April 28, 2024

Sajad Ahmadian

Academic rank: Assistant professor
Address:
Education: Ph.D in Computer Engineering
Phone: 09188339565
Faculty: Faculty of Information Technology

Research

Title
A novel physical activity recognition approach using deep ensemble optimized transformers and reinforcement learning
Type Article
Keywords
Physical activity; Transformer; Deep learning; Reinforcement learning; Optimization
Researchers Sajad Ahmadian، Mehrdad Rostami، Vahid Farahi، Mourad Oussalah

Abstract

In recent years, human physical activity recognition has increasingly attracted attention from different research fields such as healthcare, computer-human interaction, lifestyle monitoring, and athletics. Deep learning models have been extensively employed in developing physical activity recognition systems. To improve these models, their hyperparameters need to be initialized with optimal values. However, tuning these hyperparameters manually is time-consuming and may lead to inaccurate results. Moreover, the application of these models to different data resources and the integration of their results into the overall data processing pipeline are challenging issues in physical activity recognition systems.
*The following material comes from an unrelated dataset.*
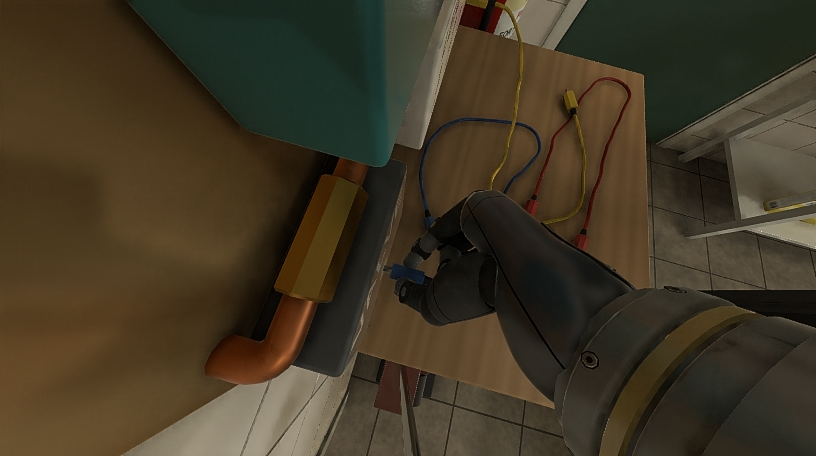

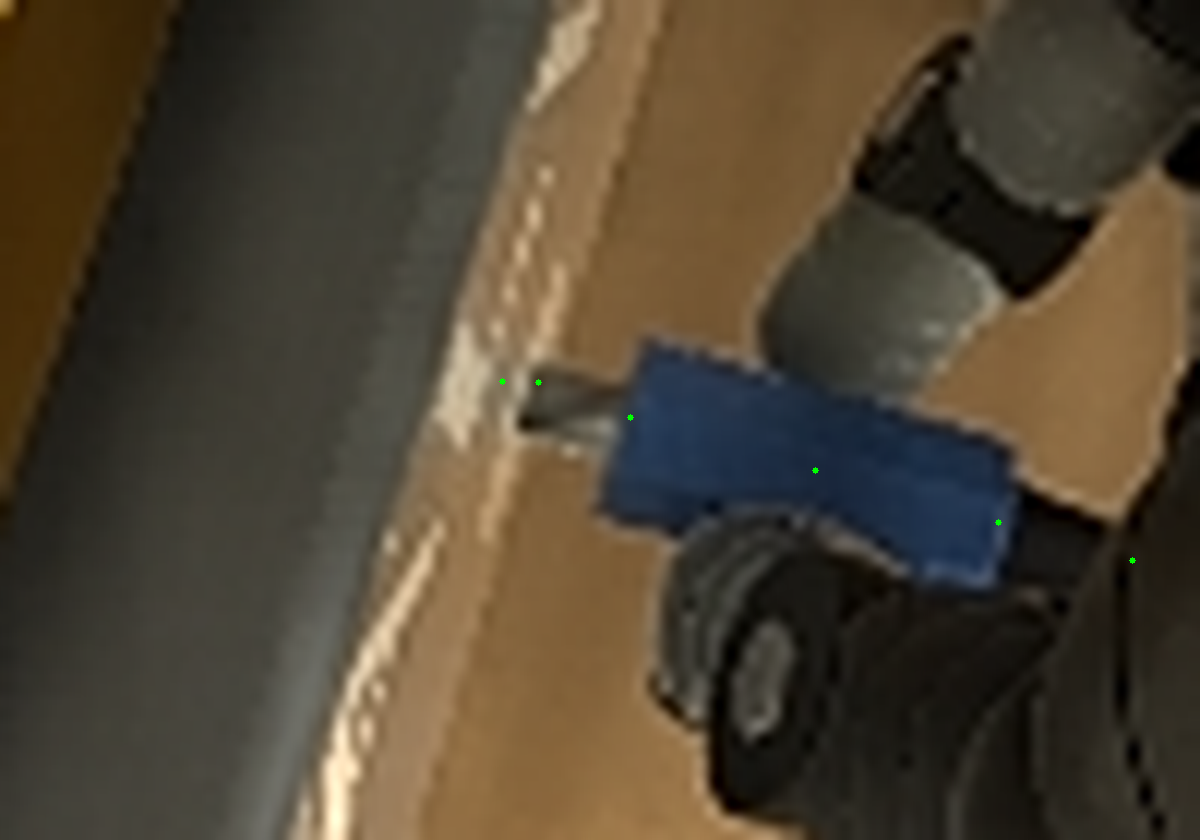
In this paper, we propose a novel ensemble method for physical activity recognition based on a deep transformer-based time-series classification model that uses heart rate, speed, and distance time-series data to recognize physical activities. In particular, we develop a modified arithmetic optimization algorithm to automatically adjust the optimal values of the classification models’ hyperparameters. Moreover, a reinforcement learning-based ensemble approach is proposed to optimally integrate the results of the classification models obtained using heart rate, speed, and distance time-series data and, subsequently, recognize the physical activities. Experiments performed on a real-world dataset demonstrated that the proposed method achieves promising efficiency in comparison to other state-of-the-art models. More specifically, the proposed method increases the performance compared to the second-best performer by around 3.44 %, 9.45 %, 5.43 %, 2.54 %, and 7.53 % based on accuracy, precision, recall, specificity, and F1-score evaluation metrics, respectively.